An adult cow requires about 750 grams of crude protein (CP) daily for its basic body maintenance and mobility. In addition, 100 grams is needed for every litre of milk produced. So, for 15 litres, the total CP requirement is 2,250 grams/day. One reason why milk production costs are high is that farmers now supply much of this CP requirement through costly compound cattle feed or de-oiled groundnut/mustard cake. So, they end up feeding only the animals already in milk, while giving the ones not producing — including the young calves — ordinary green fodder or straw and some de-oiled cake.
My company has worked with the Tamil Nadu Agricultural University, Coimbatore to take up production of bajra-napier fodder grass hybrids such as Co-4 and Co-5, developed by its scientists, in farmers’ fields. We have shown that farmers can more than meet the 750-gram daily CP requirement for body maintenance-cum-mobility of animals simply by growing these high-yielding protein-rich hybrid grasses. They, then, need to purchase concentrate feeds and oilcakes only to give to cows during the lactation period. The cost savings due to farmers cultivating their own high-quality green fodder (reducing compound feed use) and deploying selective mechanisation (brush-cutters for harvesting and rain guns to lower water consumption) comes to over Rs 5 per litre. For a farmer keeping 30 cows and exclusively growing Co-5 fodder on five acres, the annual savings from sale of 250 litres daily on an average would be Rs 4.6 lakh. These savings are nothing but additional income.
Farmers’ incomes can similarly improve by cutting out the middleman. We were the first dairy to go beyond direct procurement of milk to making payments directly into farmers’ bank accounts — even before demonetisation happened. When farmers have money in their accounts, bankers start viewing them as creditworthy customers. They can now borrow at 10-12 per cent, as against 48-72 per cent charged by loan sharks.
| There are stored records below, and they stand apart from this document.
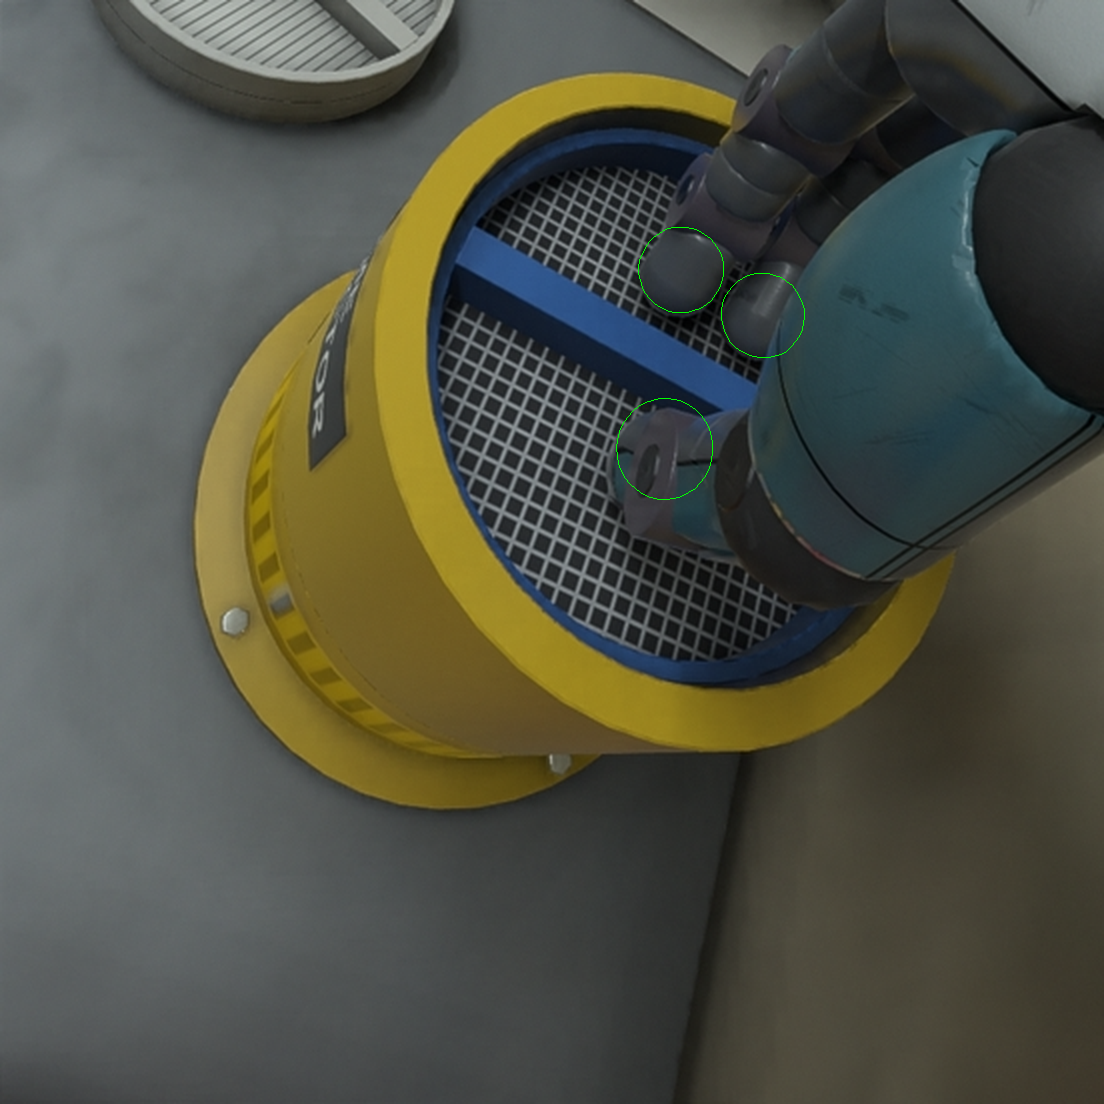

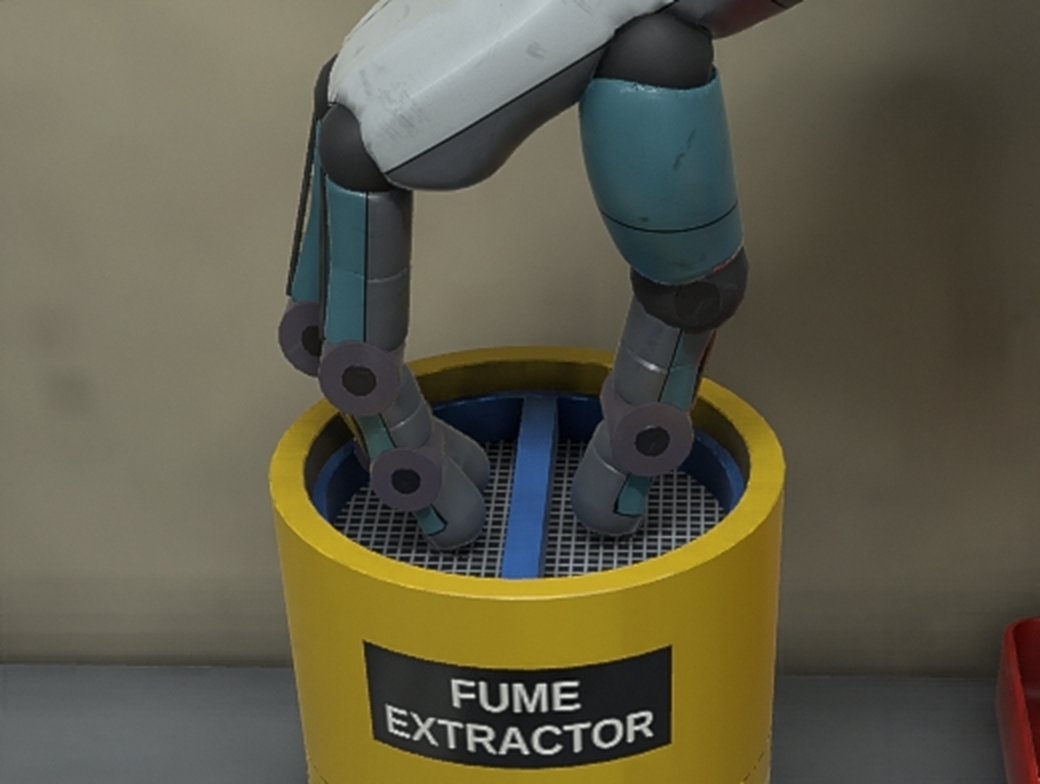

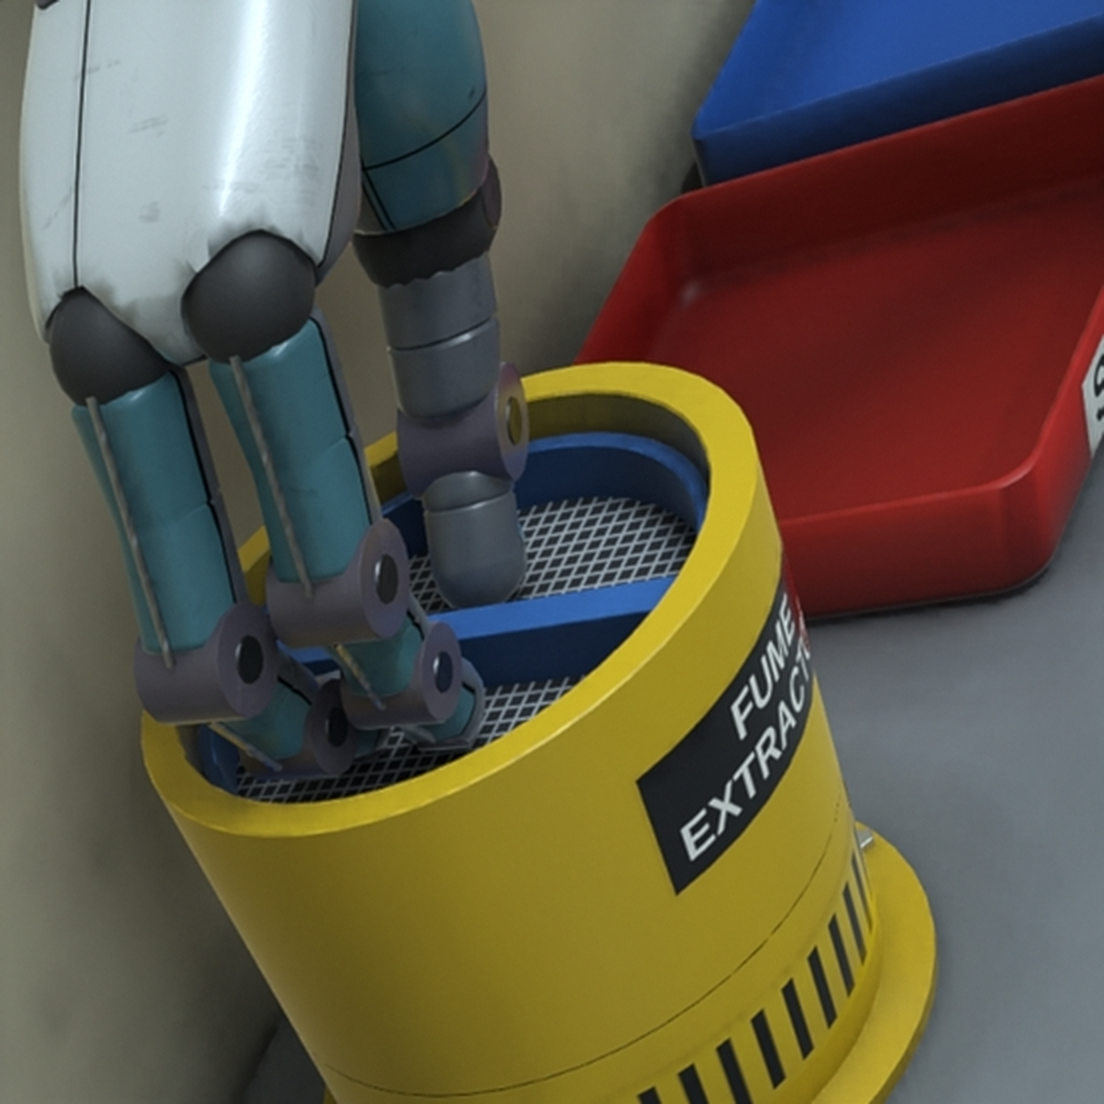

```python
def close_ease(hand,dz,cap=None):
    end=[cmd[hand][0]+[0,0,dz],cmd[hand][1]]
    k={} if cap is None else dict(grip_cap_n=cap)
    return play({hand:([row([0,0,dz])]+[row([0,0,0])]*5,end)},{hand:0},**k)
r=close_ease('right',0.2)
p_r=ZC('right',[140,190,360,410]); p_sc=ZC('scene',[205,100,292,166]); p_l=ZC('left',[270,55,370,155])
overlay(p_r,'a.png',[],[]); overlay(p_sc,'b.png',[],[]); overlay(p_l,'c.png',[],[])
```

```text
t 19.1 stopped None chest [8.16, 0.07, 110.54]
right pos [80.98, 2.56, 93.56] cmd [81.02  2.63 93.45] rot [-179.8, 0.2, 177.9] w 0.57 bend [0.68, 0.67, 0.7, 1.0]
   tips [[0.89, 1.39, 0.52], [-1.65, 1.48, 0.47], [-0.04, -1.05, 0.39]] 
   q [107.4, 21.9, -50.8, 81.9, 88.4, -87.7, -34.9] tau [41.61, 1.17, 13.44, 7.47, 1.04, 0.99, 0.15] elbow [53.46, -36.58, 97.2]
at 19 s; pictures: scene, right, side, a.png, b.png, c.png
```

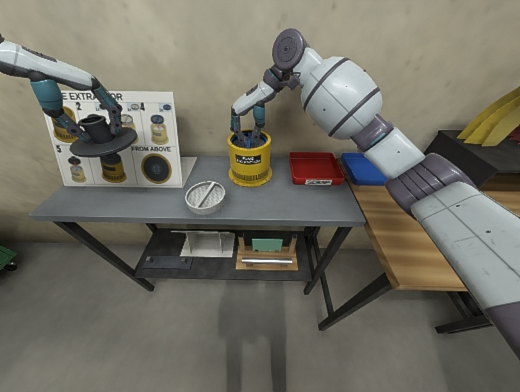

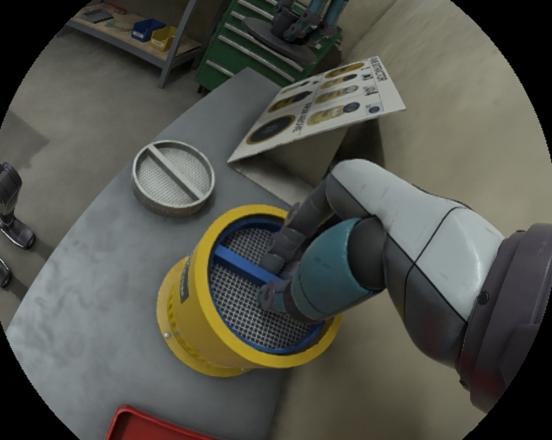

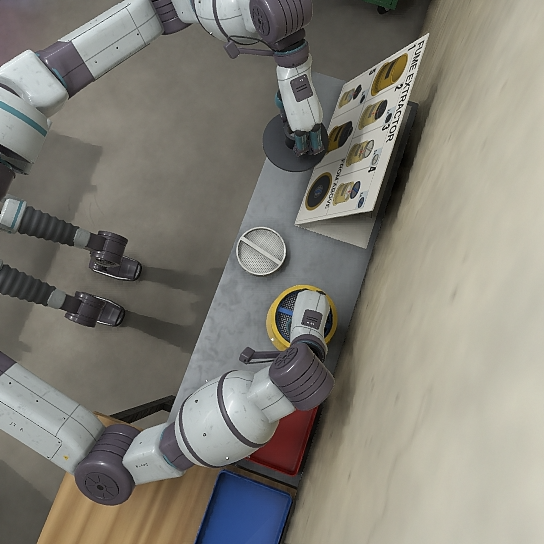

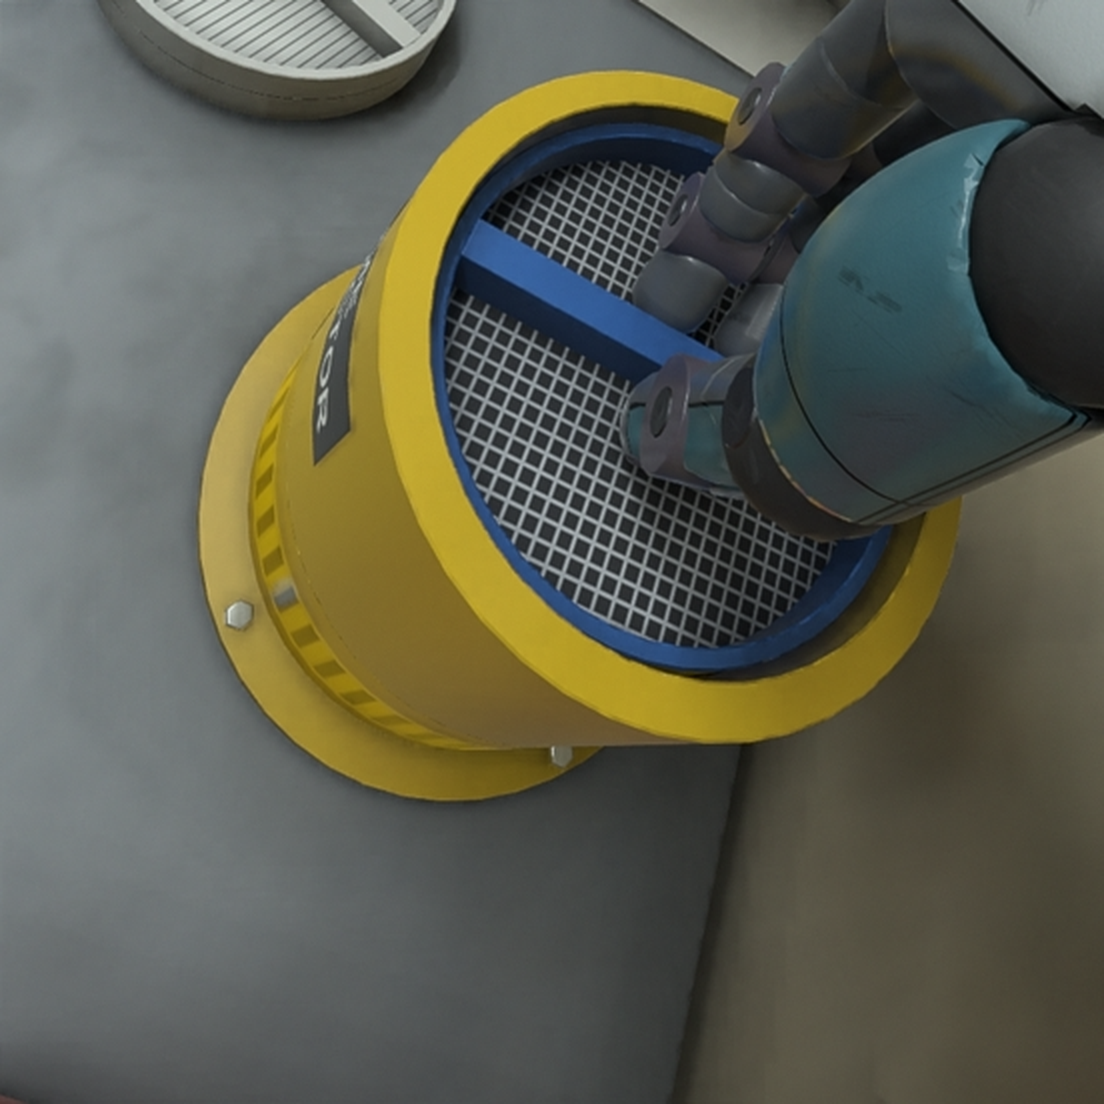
Farmers should be made aware about the limitations of price increases and the potential to raise incomes through lowering production costs and disintermediation. But falling prices is something they cannot deal with; why will anyone invest in cost cutting technology if it does not even preserve, leave along boost, incomes? The onus lies on policymakers to shift gears from “managing shortages” to “handling surpluses”.